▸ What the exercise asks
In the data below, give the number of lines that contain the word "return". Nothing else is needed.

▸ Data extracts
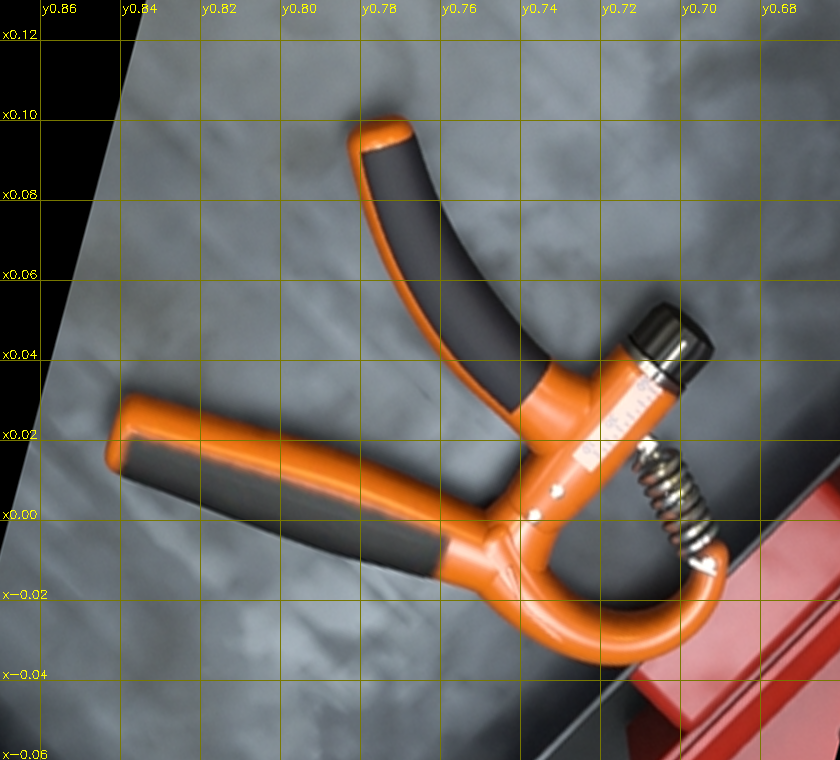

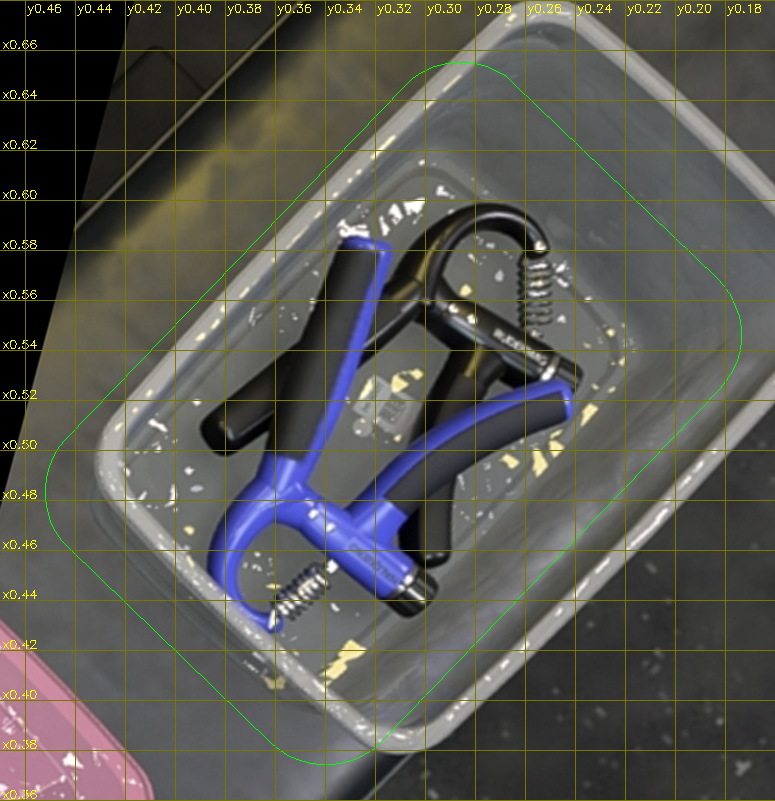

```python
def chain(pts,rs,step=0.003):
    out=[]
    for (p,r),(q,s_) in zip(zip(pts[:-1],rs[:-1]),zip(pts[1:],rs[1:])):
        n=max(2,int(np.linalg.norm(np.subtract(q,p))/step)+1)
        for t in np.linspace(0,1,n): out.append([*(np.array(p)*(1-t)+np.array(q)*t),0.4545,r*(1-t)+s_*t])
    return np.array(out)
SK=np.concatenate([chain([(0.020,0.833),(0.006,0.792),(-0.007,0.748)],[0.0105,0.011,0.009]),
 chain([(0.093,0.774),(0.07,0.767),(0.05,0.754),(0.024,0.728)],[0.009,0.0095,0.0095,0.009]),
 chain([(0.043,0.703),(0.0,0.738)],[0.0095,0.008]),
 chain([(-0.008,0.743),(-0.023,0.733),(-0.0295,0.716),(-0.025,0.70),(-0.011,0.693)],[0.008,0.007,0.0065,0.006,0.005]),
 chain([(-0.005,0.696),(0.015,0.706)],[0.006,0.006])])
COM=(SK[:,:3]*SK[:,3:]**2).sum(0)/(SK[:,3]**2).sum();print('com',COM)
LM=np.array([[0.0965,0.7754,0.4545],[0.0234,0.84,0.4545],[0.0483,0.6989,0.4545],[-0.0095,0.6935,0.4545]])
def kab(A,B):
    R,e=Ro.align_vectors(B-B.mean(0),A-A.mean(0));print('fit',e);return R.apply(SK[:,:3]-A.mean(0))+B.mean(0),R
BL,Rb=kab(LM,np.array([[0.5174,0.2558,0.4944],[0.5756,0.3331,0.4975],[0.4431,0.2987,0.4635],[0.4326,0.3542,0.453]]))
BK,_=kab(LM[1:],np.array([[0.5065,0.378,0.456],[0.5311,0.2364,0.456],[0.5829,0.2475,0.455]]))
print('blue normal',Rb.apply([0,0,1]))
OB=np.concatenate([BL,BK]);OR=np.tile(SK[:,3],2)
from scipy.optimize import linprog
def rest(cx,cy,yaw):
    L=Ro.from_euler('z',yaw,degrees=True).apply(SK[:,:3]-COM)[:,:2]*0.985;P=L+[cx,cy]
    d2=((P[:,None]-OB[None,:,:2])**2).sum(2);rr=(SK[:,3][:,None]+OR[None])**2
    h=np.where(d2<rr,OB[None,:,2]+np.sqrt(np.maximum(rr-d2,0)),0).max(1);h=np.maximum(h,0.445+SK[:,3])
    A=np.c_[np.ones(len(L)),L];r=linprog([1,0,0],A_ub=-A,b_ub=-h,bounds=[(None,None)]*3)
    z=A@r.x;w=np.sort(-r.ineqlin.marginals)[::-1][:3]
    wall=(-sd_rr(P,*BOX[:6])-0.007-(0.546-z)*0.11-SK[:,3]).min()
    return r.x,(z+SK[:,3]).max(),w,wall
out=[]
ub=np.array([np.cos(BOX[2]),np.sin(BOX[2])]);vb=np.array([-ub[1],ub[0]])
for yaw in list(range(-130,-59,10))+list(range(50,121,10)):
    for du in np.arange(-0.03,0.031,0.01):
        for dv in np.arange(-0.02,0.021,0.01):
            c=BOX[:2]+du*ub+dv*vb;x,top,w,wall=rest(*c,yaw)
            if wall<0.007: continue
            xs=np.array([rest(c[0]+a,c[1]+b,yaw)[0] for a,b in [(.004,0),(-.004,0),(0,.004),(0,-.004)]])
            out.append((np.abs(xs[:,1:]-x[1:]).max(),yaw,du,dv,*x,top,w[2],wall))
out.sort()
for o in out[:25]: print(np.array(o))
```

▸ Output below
3